The economist’s presumption is that freely-chosen acts of market exchange are good things: win-win. This presumption can be overturned:
- Perhaps those buying do not understand what they are really buying.
- Perhaps the seller is misleading the buyers.
- Perhaps the active exchange itself the motive for other bad actions outside the narrowly economic sphere (when the existence of British demand for tobacco, sugar, and cotton triggers the growth of plantations in and around the Caribbean and makes it worth people’s while to wage war in Africa to steal slaves, then that market for cotton, sugar and tobacco is a bad thing, even though both the sellers and the buyers of cotton, sugar and tobacco like it).
I would posit that now, more than ever, information asymmetries define our markets. The reason for this is that everything has become traded in the form of a financial product at a much earlier and more removed stage than simple exchanges of goods. Therefore, since every financial product involves an element of information being traded, asymmetries are much more likely to arise between traders. I think Brad DeLong’s recent post conceptualizing the nature of financial markets in market theory does a damn good and pithy job of explaining this on a conceptual level. It’s short and worth your time to read the whole thing. Thankfully, DeLong does point out that the financial system is not an entirely mistaken venture; information exchanges (essentially hedging and day-trading are, in essence) can create huge win-win trades:
- Trading money now for money later: people who want to save now and spend later can make win-win trades with people who want to spend now and save later.
- Risk: people who are unusually averse to risk in general can make win-win trades by trading off some of the risks that they are bearing to people who are unusually tolerant of risk in general.
- Insurance: people who are holding a lot of one big risk can reduce the risk of catastrophic loss by paying a great many others to each take a small piece of that risk.
- Information: people who have information that prices are going to rise can make win-win deals with people who have information that prices are going to fall–although here the win-win is not for the participants in the trade: for them it is zero-sum, and the winners are those others who observe the market price at which the trades occur.

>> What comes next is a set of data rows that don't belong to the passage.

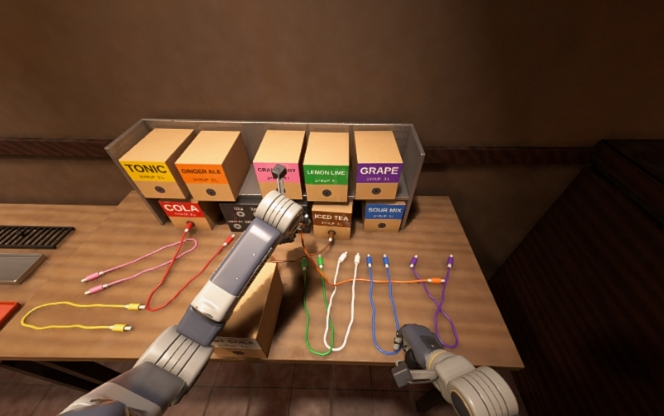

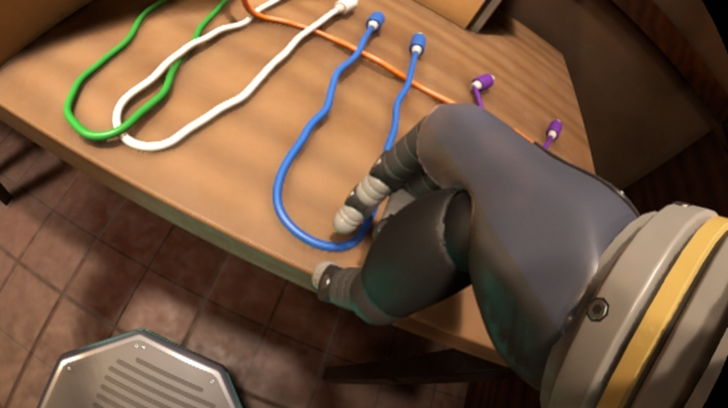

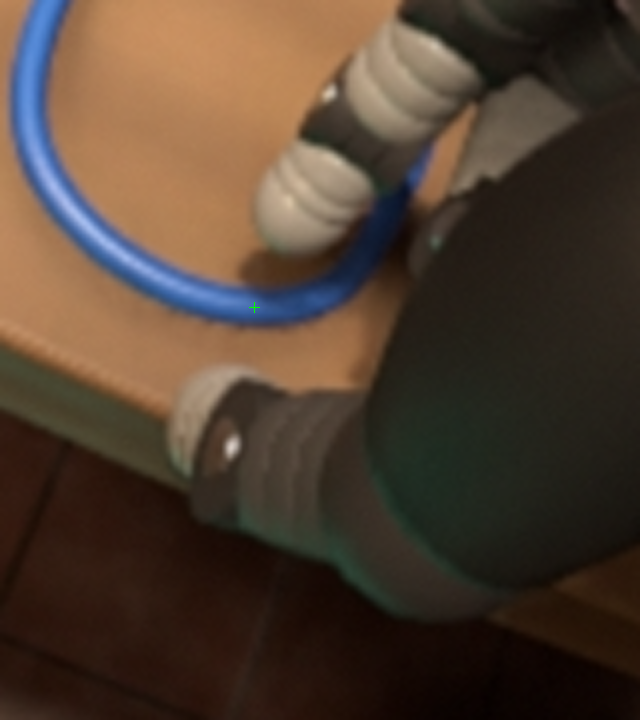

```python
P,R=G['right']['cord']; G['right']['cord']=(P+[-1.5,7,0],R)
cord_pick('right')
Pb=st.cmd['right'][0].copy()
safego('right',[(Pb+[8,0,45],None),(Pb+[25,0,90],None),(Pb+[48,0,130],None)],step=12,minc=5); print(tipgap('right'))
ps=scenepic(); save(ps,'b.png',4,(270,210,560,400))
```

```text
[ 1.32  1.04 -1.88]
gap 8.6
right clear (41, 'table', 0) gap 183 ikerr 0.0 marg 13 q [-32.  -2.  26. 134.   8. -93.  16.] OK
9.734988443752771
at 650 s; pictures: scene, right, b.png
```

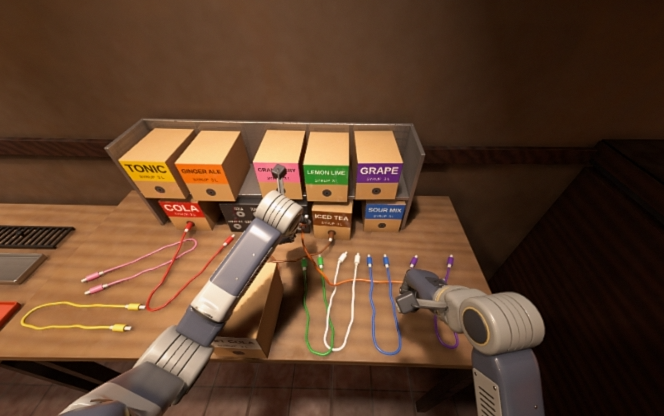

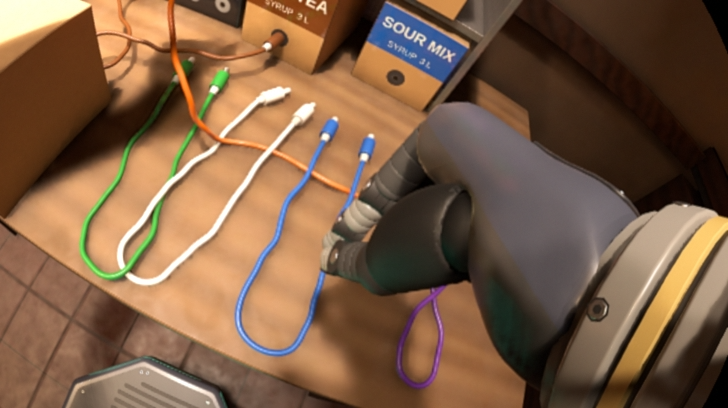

As trite as it sounds, knowledge is power. And when all transactions are potentially impaired by unequal knowledge–and therefore, bargaining–positions, government needs to step in and knock heads to prevent the economy from becoming a lemon.
slickricks notes:
“* Perhaps those buying do not understand what they are really buying.
* Perhaps the seller is misleading the buyers.
* Perhaps the active exchange itself the motive for other bad actions outside the narrowly economic sphere”
Precisely.
Add to this the high level of feed-back skewing and essential non-linearities in economic systems ( Nicely elaborated upon in Paul Ormerods “The Death of Economics”) together with the vagaries of nature (of which the results of volcanic activity are a current reminder(, our lack of ability to usefully predict or control economic outcomes should be blindingly obvious. But (to put metaphors into the blender) our species still insists in sticking its head in the sand and clutching at straws!
So what does determine outcomes? My own book “Unusual Perspectives” explains how important evolutionary processes rather than human intentions are the active component. (Adam Smith and Keynes are among those who have previously glimpsed such processes) The electronic edition can be freely downloaded from the eponymous website. However, those who live and breath economics without taking full account of the real world will be totally lost in this wild landscape.